Едва я успел закончить трапезничать у костра, - в меню ужина, разумеется, опять была только рыба, - погода начала быстро портиться, а ночью по крыше палатки зашуршал дождь, не прекратившийся и утром. Он был несильным, но, когда я, кое-как свернув мокрую палатку, двинулся в сторону Байково, дождь сразу вымочил меня сверху, а высокая, местами по пояс, трава напитала влагой нижнюю часть - брюки и ботинки. Когда я появился в Байково, из одежды у меня была лишь одна сухая вещь – запасные носки, лежащие в непромокаемом пакете.
На берегу дул холодный, пронзительный ветер, и спрятаться от него можно было только за стеной портового склада. В ожидании катера там уже стояли несколько охотников, - это их выстрелы, похожие издали на удары молотком по доскам, я слышал весь день накануне из своего лагеря, будто дачу строили в отдалении. Ветер всё усиливался, пролив был забит стадами крупных белых барашков, и не верилось, что в такую погоду за нами придут.
Когда я продрог окончательно, катер всё-таки пришел. По качающемуся трапу мы взошли на него и спустились в кубрик. Там было тепло и уютно. Сел поближе к обогревателю, блаженно расслабился.
Не прошло и пяти минут, однако, как к нам спустился матрос с пренеприятнейшим известием: по рации получено предупреждение, что на острова идёт цунами, поэтому судно уходит в открытое море, подальше от губительного в этой ситуации берега. Нам же предложили незамедлительно сойти с борта, что и было нами сделано с большой неохотой, ведь мы уже почувствовали большую разницу между пребыванием в кубрике и под открытым небом. На наше удачу, дождь снаружи прекратился, в разрывы туч стало проглядывать солнце.
Вместе с охотниками поднялись повыше и сели на ступеньки магазина, откуда была хорошо видна акватория пролива, - незамеченным цунами не осталось бы. Пребывание в тепле кубрика, хоть и недолгое, оказало благотворное воздействие, - мои зубы перестали колотиться друг о друга.

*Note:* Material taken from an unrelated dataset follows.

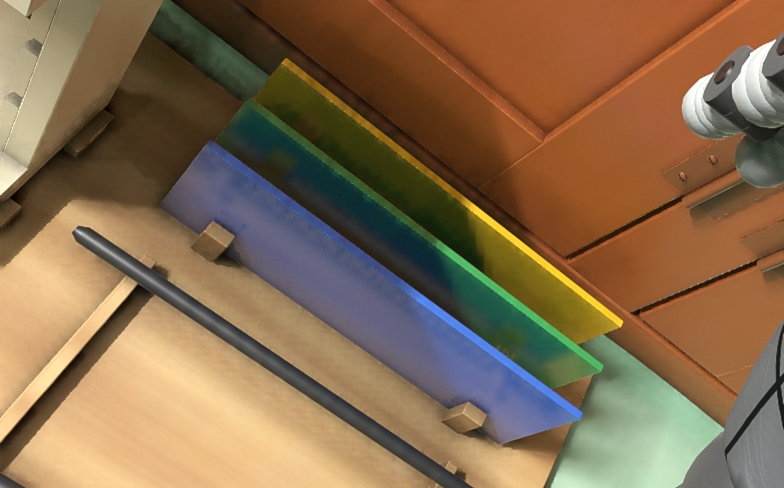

Как охотники и предполагали, - к некоторому моему тайному, и одновременно преступному сожалению, - тревога оказалась учебной, и через два часа катер вернулся, забрал нас, уже совсем согревшихся и просохших, и по всё еще волнующемуся проливу переправил в Северо-Курильск. Маленькое судёнышко швыряло, как щепку, но стоять на его палубе доставляло ни с чем не сравнимое удовольствие. Анатолий Гущин говорил мне потом, что он видел наш катер с берега, и ему было страшно на него смотреть, - казалось, что после очередного нырка в океанскую волну, ему уже ни за что не выплыть.

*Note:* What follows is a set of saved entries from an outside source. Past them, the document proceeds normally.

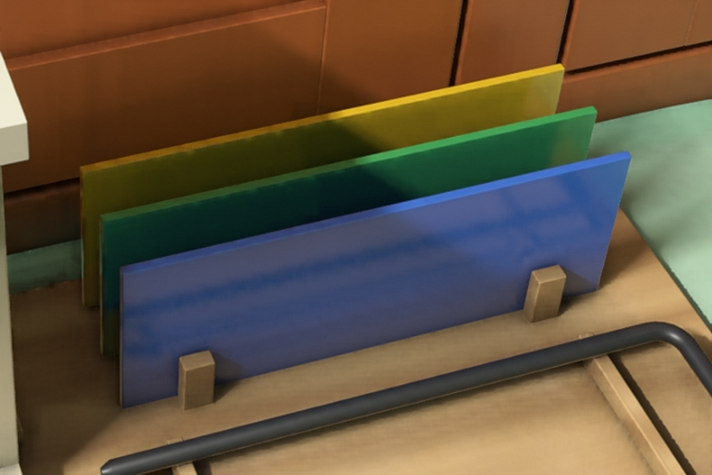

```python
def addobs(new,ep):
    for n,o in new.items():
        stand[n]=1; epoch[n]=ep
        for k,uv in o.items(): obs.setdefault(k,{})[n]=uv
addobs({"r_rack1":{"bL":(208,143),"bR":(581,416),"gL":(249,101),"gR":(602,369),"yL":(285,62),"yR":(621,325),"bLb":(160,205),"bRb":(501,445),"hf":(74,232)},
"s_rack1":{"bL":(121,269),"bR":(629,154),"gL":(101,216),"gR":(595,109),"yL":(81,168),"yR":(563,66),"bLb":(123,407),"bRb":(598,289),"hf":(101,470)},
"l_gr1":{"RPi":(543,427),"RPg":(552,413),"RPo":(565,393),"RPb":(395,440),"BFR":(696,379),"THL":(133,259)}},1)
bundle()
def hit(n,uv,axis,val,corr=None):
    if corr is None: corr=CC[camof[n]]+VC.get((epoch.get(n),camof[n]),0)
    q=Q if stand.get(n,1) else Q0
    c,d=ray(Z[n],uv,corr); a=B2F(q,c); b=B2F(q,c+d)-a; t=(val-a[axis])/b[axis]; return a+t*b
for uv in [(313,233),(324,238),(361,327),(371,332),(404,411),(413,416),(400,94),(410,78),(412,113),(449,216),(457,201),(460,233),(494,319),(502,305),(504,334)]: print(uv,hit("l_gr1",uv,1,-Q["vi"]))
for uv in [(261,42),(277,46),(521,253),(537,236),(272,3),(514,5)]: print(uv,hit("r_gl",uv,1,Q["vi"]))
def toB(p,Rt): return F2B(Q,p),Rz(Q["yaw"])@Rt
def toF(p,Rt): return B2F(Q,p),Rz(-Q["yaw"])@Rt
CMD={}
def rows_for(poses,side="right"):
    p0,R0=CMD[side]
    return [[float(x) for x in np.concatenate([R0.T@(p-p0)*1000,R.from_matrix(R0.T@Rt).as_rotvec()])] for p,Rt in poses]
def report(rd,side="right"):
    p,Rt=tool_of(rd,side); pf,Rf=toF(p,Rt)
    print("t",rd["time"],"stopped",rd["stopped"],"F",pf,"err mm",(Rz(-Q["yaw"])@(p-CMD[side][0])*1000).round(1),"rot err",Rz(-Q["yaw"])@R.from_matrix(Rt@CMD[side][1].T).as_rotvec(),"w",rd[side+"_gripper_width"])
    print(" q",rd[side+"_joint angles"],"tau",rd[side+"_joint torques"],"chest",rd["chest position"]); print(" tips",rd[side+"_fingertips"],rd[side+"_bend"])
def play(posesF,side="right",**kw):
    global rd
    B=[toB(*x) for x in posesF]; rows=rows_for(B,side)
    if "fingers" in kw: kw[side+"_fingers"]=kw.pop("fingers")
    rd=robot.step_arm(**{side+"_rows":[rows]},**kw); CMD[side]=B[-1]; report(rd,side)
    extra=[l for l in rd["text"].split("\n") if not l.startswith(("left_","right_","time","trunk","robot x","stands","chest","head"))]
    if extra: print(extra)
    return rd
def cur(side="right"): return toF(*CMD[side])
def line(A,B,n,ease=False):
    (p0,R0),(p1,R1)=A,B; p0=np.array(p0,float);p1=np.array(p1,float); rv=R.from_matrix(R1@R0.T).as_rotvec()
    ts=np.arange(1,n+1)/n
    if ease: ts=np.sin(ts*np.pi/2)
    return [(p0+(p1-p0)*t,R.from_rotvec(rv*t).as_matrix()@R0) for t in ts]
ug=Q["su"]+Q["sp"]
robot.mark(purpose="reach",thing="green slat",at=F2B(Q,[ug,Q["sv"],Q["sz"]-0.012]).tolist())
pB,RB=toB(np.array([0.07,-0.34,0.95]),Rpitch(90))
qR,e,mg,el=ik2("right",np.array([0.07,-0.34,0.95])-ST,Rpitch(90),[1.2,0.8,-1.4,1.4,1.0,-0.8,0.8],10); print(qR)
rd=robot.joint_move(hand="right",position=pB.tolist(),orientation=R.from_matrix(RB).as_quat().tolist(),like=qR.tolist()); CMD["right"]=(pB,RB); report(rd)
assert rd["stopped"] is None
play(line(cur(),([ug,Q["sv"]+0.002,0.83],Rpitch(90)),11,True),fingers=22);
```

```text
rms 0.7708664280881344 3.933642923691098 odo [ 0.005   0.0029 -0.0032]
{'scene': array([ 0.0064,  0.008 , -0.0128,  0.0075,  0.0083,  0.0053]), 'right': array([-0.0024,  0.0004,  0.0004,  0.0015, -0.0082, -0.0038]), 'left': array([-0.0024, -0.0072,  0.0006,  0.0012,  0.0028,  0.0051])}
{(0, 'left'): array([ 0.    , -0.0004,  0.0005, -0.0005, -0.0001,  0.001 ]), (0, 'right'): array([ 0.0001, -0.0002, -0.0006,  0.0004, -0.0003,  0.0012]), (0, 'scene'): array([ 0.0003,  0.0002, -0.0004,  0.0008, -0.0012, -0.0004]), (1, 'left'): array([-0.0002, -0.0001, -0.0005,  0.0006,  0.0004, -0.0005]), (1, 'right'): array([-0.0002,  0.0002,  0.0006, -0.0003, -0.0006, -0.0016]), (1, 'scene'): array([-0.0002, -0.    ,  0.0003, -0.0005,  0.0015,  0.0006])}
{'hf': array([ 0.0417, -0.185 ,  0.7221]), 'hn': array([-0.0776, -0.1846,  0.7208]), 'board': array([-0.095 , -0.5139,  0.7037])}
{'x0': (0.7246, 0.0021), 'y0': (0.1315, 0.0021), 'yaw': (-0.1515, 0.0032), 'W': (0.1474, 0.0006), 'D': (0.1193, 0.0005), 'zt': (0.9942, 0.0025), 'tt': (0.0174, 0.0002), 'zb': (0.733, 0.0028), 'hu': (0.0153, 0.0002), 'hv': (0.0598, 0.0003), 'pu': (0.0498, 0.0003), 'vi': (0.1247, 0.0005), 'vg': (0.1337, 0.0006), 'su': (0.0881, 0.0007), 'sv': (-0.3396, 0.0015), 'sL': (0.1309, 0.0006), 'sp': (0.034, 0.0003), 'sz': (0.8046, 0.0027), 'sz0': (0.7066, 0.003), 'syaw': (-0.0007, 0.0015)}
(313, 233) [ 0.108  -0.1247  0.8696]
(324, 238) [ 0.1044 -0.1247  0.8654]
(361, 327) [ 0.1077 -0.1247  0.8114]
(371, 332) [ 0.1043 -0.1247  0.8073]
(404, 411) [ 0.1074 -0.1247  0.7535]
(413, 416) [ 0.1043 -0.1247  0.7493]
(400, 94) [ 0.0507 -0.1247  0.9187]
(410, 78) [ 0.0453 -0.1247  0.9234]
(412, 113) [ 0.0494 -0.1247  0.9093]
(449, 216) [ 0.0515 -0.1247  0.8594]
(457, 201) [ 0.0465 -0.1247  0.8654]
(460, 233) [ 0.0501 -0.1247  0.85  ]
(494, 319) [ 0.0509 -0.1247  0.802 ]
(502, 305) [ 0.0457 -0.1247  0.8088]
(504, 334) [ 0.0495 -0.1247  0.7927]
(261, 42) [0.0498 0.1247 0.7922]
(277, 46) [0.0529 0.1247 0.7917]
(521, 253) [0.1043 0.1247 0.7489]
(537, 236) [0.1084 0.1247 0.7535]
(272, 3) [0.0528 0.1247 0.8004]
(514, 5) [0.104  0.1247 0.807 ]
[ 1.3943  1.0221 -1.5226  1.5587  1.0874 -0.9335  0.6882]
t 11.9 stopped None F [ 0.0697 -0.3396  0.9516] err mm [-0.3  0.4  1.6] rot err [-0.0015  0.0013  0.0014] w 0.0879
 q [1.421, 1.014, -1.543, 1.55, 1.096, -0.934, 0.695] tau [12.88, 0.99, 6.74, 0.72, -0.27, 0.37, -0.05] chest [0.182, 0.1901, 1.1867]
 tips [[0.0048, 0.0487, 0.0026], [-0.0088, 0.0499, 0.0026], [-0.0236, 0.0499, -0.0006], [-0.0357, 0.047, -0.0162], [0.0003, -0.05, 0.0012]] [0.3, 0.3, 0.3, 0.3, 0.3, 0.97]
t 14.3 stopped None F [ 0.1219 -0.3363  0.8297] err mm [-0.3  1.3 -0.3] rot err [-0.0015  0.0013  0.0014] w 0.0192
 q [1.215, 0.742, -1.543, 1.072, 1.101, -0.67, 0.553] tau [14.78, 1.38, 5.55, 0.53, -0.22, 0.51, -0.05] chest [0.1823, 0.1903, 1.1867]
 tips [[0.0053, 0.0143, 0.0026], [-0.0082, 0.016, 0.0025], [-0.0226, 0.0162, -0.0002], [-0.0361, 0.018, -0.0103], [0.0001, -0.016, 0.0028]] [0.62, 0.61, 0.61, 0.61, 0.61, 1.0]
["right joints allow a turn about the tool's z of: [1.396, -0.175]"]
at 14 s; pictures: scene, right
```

После поездки на Шумшу и проводов моих компаньонов по работе на Парамушире, я ещё пять дней ждал теплохода "Михаил Урицкий", следующего по островам на юг. За это время ходил на базальтовое плато, оборудованном японцами под аэродром бомбардировочной авиации, а также в кратер вулкана Эбеко (см. фото перед рассказом), где едва не отравился сероводородом, подойдя слишком близко к действующей фумароле, чтобы покрупнее её сфотографировать, - ветер вдруг сменился, и я оказался в облаке ядовитого газа. Всё же, один вдох успел сделать, и потом полчаса откашливался, приходя в себя, - вдохни я во второй раз, то писать эти строки было бы уже некому.
«Дом на отливе»
…И вот я снова был на Кунашире, шёл с рюкзаком по улице «Имени 3 сентября» в полную неизвестность, но азарт уже проснулся во мне, и не терпелось «сразиться» с неблагоприятными обстоятельствами, чтобы снова выйти в этой борьбе победителем.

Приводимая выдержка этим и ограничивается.